Fast weight programming and linear transformers: from machine learning to neurobiology

Fast Weight Programming and Linear Transformers: From Machine Learning to Neurobiology

Overview

This primer introduces the concept of "fast weight programmers" (FWPs), a class of recurrent neural networks with dynamic, two-dimensional hidden states that serve as short-term memory. FWPs have connections to both the transformer architecture in machine learning and models of synaptic plasticity in neurobiology.

Problem & Context

• FWPs provide a novel computational model for sequence processing that is more efficient and expressive than standard recurrent neural networks.
• The dynamic weight matrices in FWPs offer a compelling abstraction for understanding synaptic plasticity in the brain.
• FWPs sit at the intersection of machine learning and computational neuroscience, with the potential to inspire new directions in both fields.

Methodology

• The primer first reviews conventional recurrent neural networks, state space models, and the transformer architecture.
• It then introduces the core concept of FWPs, including a basic "vanilla" instantiation and connections to the transformer.
• Several extensions and variations of FWPs are presented, with a focus on the update rules and corresponding local objectives.
• The paper discusses how FWPs relate to ideas of local online learning, metalearning, and biologically-compatible learning mechanisms.
• An analysis of the expressive power of different FWP models is provided, along with a comparison of their computational complexity to transformers.
• Finally, the paper speculates on potential neurobiological implementations and broader implications of the FWP framework for modeling synaptic plasticity.

Results

• FWPs can be viewed as a system of two networks - a "slow net" that programs the weights of a "fast net" through an update rule.
• This update rule can take many forms, including Hebbian, error-correcting, and various extensions.
• Many recently proposed efficient sequence models in machine learning can be expressed as specific instantiations of the general FWP framework.
• FWPs offer a novel perspective on achieving biologically-compatible local learning in artificial neural networks.
• Analysis shows that FWP models with more expressive update rules (e.g. DeltaNet) can handle certain computational tasks that simpler FWPs struggle with.
• Transformers and FWPs appear to have complementary strengths, with transformers excelling at precise retrieval and FWPs being more expressive and efficient.

Interpretation

• The FWP framework provides a unified formalism for modeling diverse forms of synaptic plasticity in the brain, including both Hebbian and non-Hebbian mechanisms.
• FWPs could implement rapid synaptic modulation, with the "fast weights" corresponding to AMPA receptor dynamics and the "slow net" governing NMDA receptor-mediated plasticity.
• The ability of FWPs to express local learning within their sequential dynamics offers a promising direction for developing biologically-plausible learning algorithms.

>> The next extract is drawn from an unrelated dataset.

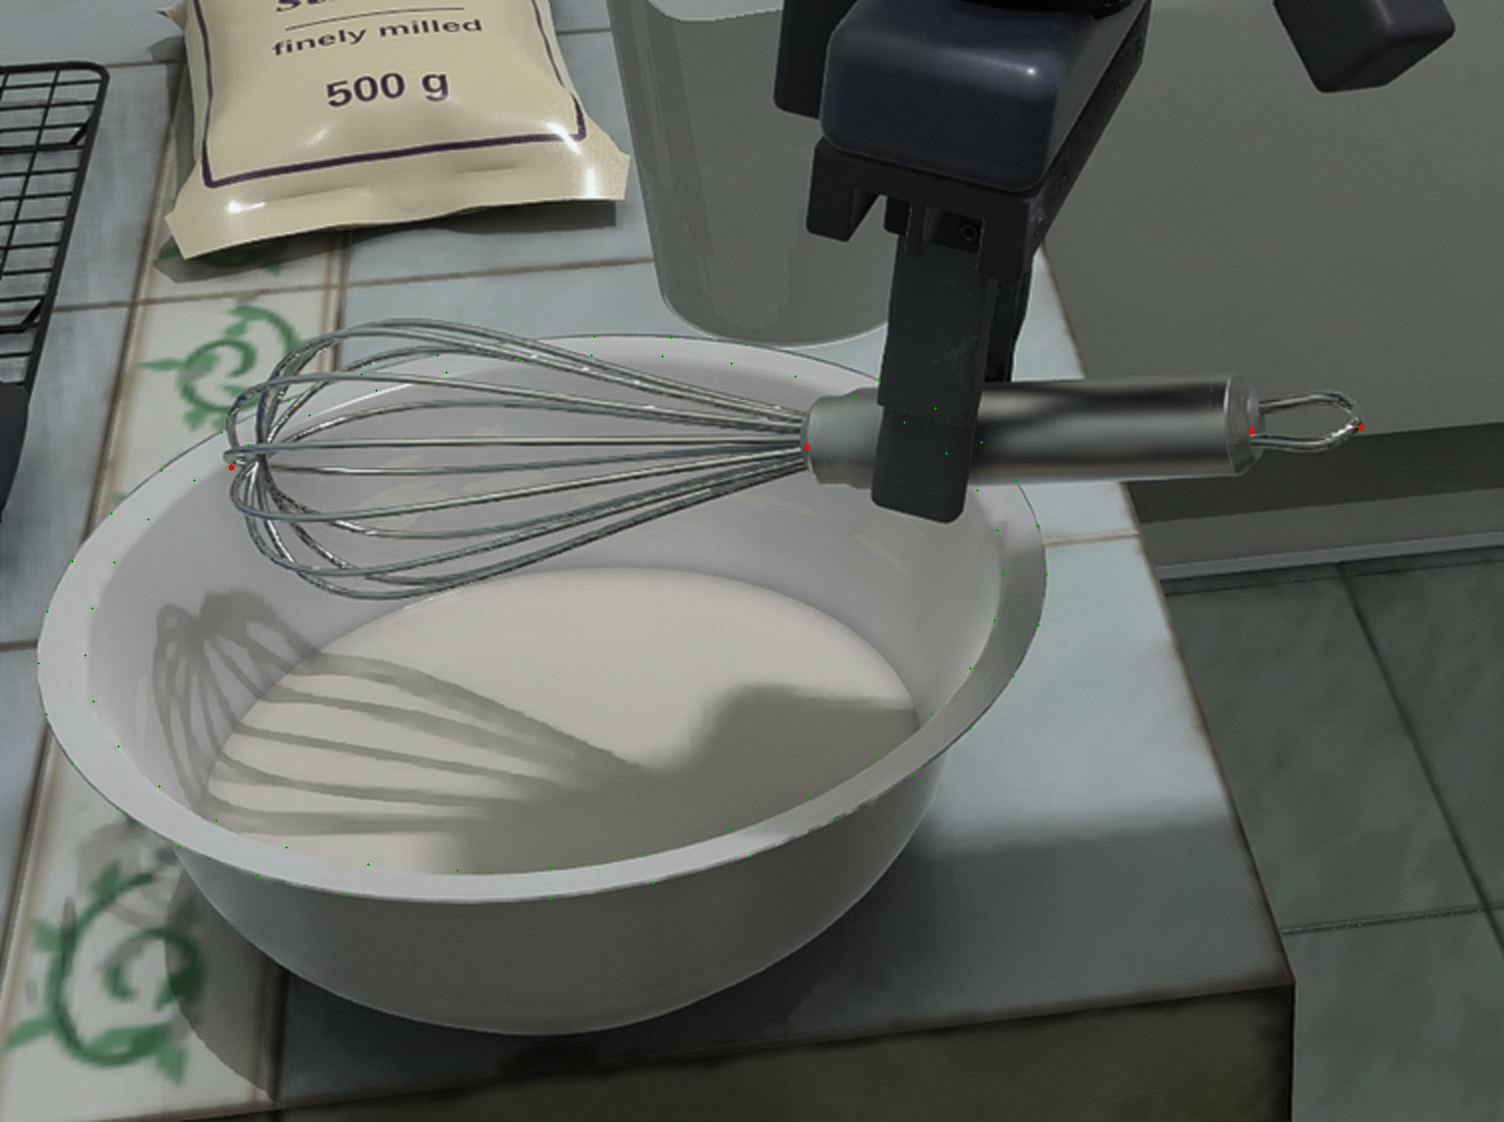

Limitations & Uncertainties

• The neurobiological implementation details and connections to neural mechanisms are highly speculative at this stage.
• The comparative analysis of expressive power and complexity is primarily theoretical, and more empirical evaluation is needed.
• The extent to which FWPs can match or exceed the performance of transformers on practical tasks remains an open question.

What Comes Next

• Further exploration of the FWP framework to model a wider range of synaptic plasticity phenomena in neuroscience.
• Detailed investigations into the computational and learning-theoretic properties of different FWP variants.
• Empirical studies comparing FWPs and transformers on a diverse set of sequence processing benchmarks.
• Investigations into hybrid architectures that combine the strengths of FWPs and transformers.
• Development of biologically-inspired learning algorithms inspired by the FWP concept of local, online learning.